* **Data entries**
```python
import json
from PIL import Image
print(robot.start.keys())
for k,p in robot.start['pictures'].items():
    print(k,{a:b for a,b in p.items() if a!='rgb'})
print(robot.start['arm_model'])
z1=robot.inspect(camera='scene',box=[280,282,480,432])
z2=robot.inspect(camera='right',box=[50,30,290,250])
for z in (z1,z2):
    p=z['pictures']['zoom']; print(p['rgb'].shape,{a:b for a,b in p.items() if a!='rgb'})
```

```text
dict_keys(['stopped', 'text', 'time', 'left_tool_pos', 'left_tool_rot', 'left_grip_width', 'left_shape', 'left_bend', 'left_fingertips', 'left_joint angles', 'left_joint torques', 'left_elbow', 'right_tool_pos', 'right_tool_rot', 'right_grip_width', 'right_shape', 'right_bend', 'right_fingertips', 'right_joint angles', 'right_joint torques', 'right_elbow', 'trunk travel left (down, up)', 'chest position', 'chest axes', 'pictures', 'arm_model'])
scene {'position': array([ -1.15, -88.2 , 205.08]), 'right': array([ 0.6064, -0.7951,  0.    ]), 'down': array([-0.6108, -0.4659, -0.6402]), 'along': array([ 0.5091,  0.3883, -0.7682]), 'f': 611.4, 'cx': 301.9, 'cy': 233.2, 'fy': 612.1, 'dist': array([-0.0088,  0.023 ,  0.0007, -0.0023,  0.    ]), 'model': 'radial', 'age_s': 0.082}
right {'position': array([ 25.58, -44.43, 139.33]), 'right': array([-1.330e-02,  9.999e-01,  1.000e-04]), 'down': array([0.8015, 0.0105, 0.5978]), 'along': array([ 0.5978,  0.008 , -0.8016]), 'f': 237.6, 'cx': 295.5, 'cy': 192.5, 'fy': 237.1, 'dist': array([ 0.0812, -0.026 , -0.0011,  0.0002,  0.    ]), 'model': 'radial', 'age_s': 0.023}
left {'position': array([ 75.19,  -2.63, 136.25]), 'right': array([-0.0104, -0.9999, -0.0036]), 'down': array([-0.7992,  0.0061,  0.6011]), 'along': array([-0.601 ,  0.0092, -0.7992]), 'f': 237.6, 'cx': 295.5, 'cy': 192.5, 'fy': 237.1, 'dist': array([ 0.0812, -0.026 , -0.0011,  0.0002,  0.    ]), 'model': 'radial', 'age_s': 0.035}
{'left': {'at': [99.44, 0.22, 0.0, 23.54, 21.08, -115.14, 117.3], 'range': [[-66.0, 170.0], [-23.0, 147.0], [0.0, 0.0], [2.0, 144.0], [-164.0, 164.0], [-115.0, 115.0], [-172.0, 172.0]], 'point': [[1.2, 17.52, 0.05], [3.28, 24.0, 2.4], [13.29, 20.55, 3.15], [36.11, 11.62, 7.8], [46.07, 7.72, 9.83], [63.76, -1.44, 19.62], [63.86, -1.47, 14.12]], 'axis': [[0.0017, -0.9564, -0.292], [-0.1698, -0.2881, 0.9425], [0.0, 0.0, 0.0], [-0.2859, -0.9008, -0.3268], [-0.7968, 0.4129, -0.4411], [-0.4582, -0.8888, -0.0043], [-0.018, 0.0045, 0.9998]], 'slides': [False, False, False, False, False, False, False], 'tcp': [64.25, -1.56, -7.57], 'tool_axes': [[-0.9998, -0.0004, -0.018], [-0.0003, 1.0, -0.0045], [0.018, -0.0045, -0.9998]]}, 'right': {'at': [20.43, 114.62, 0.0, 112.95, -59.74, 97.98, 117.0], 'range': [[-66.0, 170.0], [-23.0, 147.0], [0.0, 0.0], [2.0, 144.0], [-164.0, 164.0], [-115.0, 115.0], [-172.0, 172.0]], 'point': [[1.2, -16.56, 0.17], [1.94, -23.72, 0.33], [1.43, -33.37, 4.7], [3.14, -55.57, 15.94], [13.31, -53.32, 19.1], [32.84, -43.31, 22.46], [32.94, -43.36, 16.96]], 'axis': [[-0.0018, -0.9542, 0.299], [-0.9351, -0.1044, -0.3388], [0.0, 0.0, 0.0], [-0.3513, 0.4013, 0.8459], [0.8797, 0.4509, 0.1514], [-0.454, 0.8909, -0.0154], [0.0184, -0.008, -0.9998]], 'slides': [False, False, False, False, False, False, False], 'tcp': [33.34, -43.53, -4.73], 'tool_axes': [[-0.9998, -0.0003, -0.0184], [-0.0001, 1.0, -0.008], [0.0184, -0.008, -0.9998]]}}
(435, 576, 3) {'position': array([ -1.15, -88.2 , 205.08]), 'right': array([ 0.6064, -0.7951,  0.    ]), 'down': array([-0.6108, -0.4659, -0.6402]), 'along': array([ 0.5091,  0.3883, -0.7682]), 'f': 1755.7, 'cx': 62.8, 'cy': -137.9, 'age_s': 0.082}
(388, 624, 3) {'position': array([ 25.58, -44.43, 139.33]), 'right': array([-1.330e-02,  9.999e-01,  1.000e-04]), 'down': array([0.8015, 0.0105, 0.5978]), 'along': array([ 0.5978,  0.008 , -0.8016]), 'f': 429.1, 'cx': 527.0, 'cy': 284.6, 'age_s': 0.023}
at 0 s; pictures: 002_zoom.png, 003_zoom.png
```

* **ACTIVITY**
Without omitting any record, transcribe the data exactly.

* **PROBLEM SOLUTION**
```python
import json
from PIL import Image
print(robot.start.keys())
for k,p in robot.start['pictures'].items():
    print(k,{a:b for a,b in p.items() if a!='rgb'})
print(robot.start['arm_model'])
z1=robot.inspect(camera='scene',box=[280,282,480,432])
z2=robot.inspect(camera='right',box=[50,30,290,250])
for z in (z1,z2):
    p=z['pictures']['zoom']; print(p['rgb'].shape,{a:b for a,b in p.items() if a!='rgb'})
```

```text
dict_keys(['stopped', 'text', 'time', 'left_tool_pos', 'left_tool_rot', 'left_grip_width', 'left_shape', 'left_bend', 'left_fingertips', 'left_joint angles', 'left_joint torques', 'left_elbow', 'right_tool_pos', 'right_tool_rot', 'right_grip_width', 'right_shape', 'right_bend', 'right_fingertips', 'right_joint angles', 'right_joint torques', 'right_elbow', 'trunk travel left (down, up)', 'chest position', 'chest axes', 'pictures', 'arm_model'])
scene {'position': array([ -1.15, -88.2 , 205.08]), 'right': array([ 0.6064, -0.7951,  0.    ]), 'down': array([-0.6108, -0.4659, -0.6402]), 'along': array([ 0.5091,  0.3883, -0.7682]), 'f': 611.4, 'cx': 301.9, 'cy': 233.2, 'fy': 612.1, 'dist': array([-0.0088,  0.023 ,  0.0007, -0.0023,  0.    ]), 'model': 'radial', 'age_s': 0.082}
right {'position': array([ 25.58, -44.43, 139.33]), 'right': array([-1.330e-02,  9.999e-01,  1.000e-04]), 'down': array([0.8015, 0.0105, 0.5978]), 'along': array([ 0.5978,  0.008 , -0.8016]), 'f': 237.6, 'cx': 295.5, 'cy': 192.5, 'fy': 237.1, 'dist': array([ 0.0812, -0.026 , -0.0011,  0.0002,  0.    ]), 'model': 'radial', 'age_s': 0.023}
left {'position': array([ 75.19,  -2.63, 136.25]), 'right': array([-0.0104, -0.9999, -0.0036]), 'down': array([-0.7992,  0.0061,  0.6011]), 'along': array([-0.601 ,  0.0092, -0.7992]), 'f': 237.6, 'cx': 295.5, 'cy': 192.5, 'fy': 237.1, 'dist': array([ 0.0812, -0.026 , -0.0011,  0.0002,  0.    ]), 'model': 'radial', 'age_s': 0.035}
{'left': {'at': [99.44, 0.22, 0.0, 23.54, 21.08, -115.14, 117.3], 'range': [[-66.0, 170.0], [-23.0, 147.0], [0.0, 0.0], [2.0, 144.0], [-164.0, 164.0], [-115.0, 115.0], [-172.0, 172.0]], 'point': [[1.2, 17.52, 0.05], [3.28, 24.0, 2.4], [13.29, 20.55, 3.15], [36.11, 11.62, 7.8], [46.07, 7.72, 9.83], [63.76, -1.44, 19.62], [63.86, -1.47, 14.12]], 'axis': [[0.0017, -0.9564, -0.292], [-0.1698, -0.2881, 0.9425], [0.0, 0.0, 0.0], [-0.2859, -0.9008, -0.3268], [-0.7968, 0.4129, -0.4411], [-0.4582, -0.8888, -0.0043], [-0.018, 0.0045, 0.9998]], 'slides': [False, False, False, False, False, False, False], 'tcp': [64.25, -1.56, -7.57], 'tool_axes': [[-0.9998, -0.0004, -0.018], [-0.0003, 1.0, -0.0045], [0.018, -0.0045, -0.9998]]}, 'right': {'at': [20.43, 114.62, 0.0, 112.95, -59.74, 97.98, 117.0], 'range': [[-66.0, 170.0], [-23.0, 147.0], [0.0, 0.0], [2.0, 144.0], [-164.0, 164.0], [-115.0, 115.0], [-172.0, 172.0]], 'point': [[1.2, -16.56, 0.17], [1.94, -23.72, 0.33], [1.43, -33.37, 4.7], [3.14, -55.57, 15.94], [13.31, -53.32, 19.1], [32.84, -43.31, 22.46], [32.94, -43.36, 16.96]], 'axis': [[-0.0018, -0.9542, 0.299], [-0.9351, -0.1044, -0.3388], [0.0, 0.0, 0.0], [-0.3513, 0.4013, 0.8459], [0.8797, 0.4509, 0.1514], [-0.454, 0.8909, -0.0154], [0.0184, -0.008, -0.9998]], 'slides': [False, False, False, False, False, False, False], 'tcp': [33.34, -43.53, -4.73], 'tool_axes': [[-0.9998, -0.0003, -0.0184], [-0.0001, 1.0, -0.008], [0.0184, -0.008, -0.9998]]}}
(435, 576, 3) {'position': array([ -1.15, -88.2 , 205.08]), 'right': array([ 0.6064, -0.7951,  0.    ]), 'down': array([-0.6108, -0.4659, -0.6402]), 'along': array([ 0.5091,  0.3883, -0.7682]), 'f': 1755.7, 'cx': 62.8, 'cy': -137.9, 'age_s': 0.082}
(388, 624, 3) {'position': array([ 25.58, -44.43, 139.33]), 'right': array([-1.330e-02,  9.999e-01,  1.000e-04]), 'down': array([0.8015, 0.0105, 0.5978]), 'along': array([ 0.5978,  0.008 , -0.8016]), 'f': 429.1, 'cx': 527.0, 'cy': 284.6, 'age_s': 0.023}
at 0 s; pictures: 002_zoom.png, 003_zoom.png
```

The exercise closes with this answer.